All required fixes must be addressed. Your application WILL NOT be completed, and you will not receive any payment, until all required fixes have been addressed. Every recommended fix should be attempted. Obviously, recommended fixes are of lower priority than required fixes, but if there is time, they should also be completed.
Communication
More than any at stage of the competition process, communication during final fixes is key.
If, for any reason, you have a question or comment on the review, post it as soon as possible in the contest forum and email the Project Manager. The PM will look into the issue and ensure that the primary reviewer is aware of the situation. If, for whatever reason, you feel a required fix is impossible within the given timeframe, you need to address it on the forums. Do NOT just resubmit without completing a required fix or a comment in a readme. This is never acceptable. Communicate with the reviewers to avoid these conflicts! The more detail you can give, and the sooner you give it, the more smoothly this stage will go. The Review Board is always open to communication from the your team; they may have overlooked something in the design or in your submission.
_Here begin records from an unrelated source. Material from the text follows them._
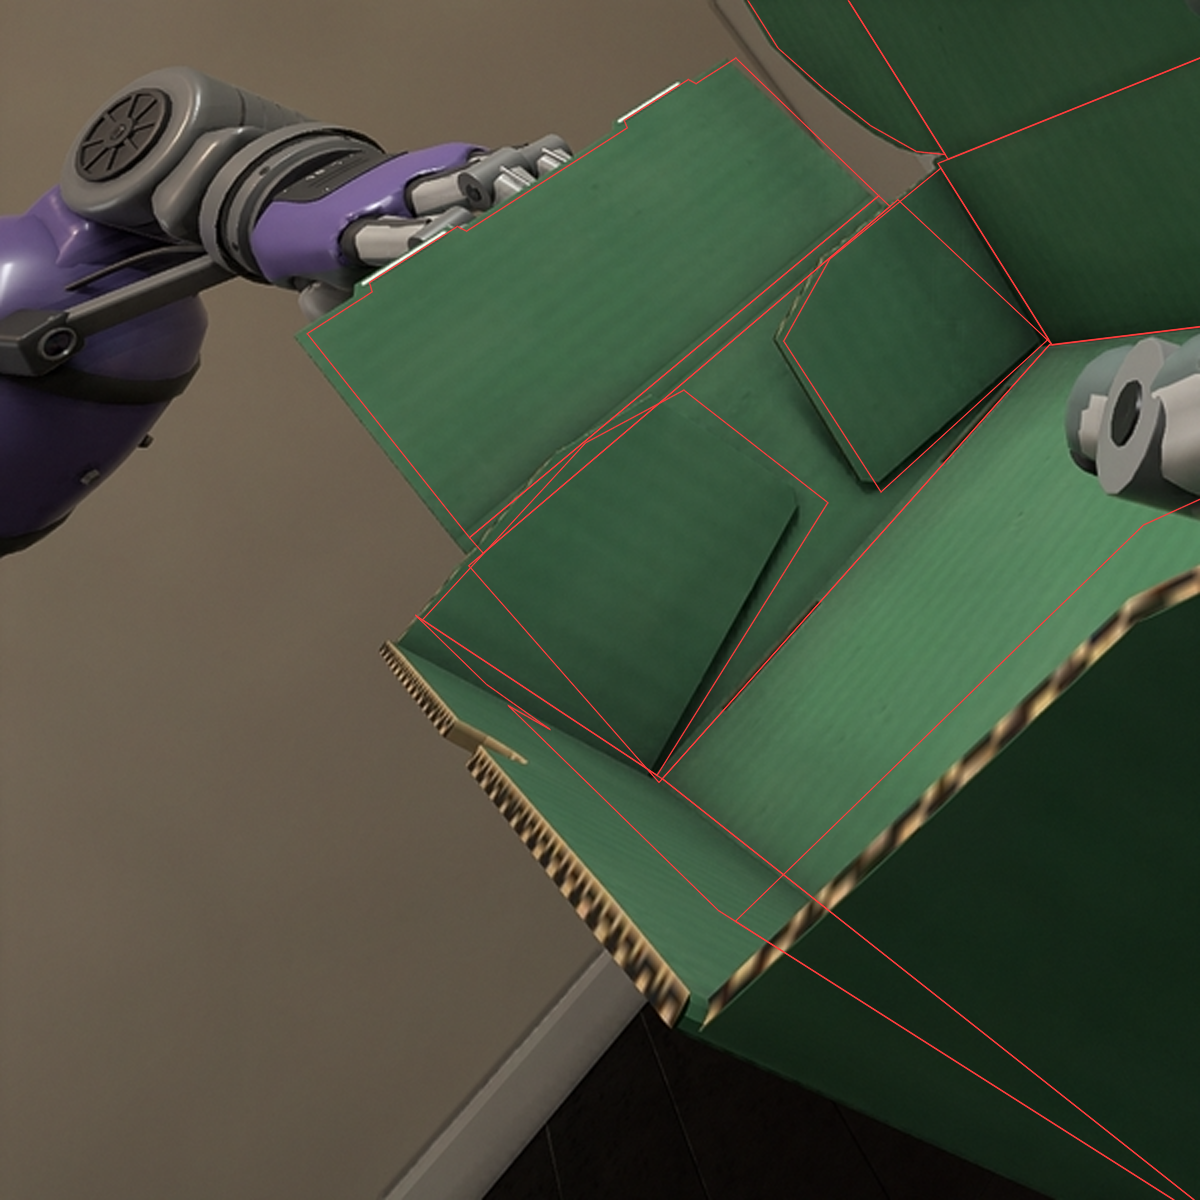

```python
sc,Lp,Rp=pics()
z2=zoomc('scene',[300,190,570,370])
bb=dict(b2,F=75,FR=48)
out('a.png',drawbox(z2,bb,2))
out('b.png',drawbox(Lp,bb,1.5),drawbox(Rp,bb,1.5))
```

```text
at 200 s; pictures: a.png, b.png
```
Don't be afraid to question the Review Board. Questions and comments show that you're paying attention and actively involved; without communication, the Review Board doesn't know that you're working on the fixes, and can't clarify their requirements.
Remember that ALL test cases must successfully pass in order to complete final review!
Final Submission and Review
Once you have successfully completed all of the required fixes, you should submit in the same manner as you originally did. Follow the same guidelines above for ensuring all your files are uploaded properly. Try to be as complete as possible before resubmitting. This saves everyone time, including you.
If you've met all the requirements, and all the tests still pass, the assembly is complete, and goes into preparation for deployment. Your work is complete!
If anything is incomplete, you'll earn a return trip to Final Fixes.
Deployment and Support
The application will now be deployed for testing and certification. The winner will support any issues or bugs found during deployment for 30 days. After 30 days any newly identified bugs will not be the winner's responsibility. If an enhancement is identified, TopCoder will pay the winner an additional payment to enhance the tests.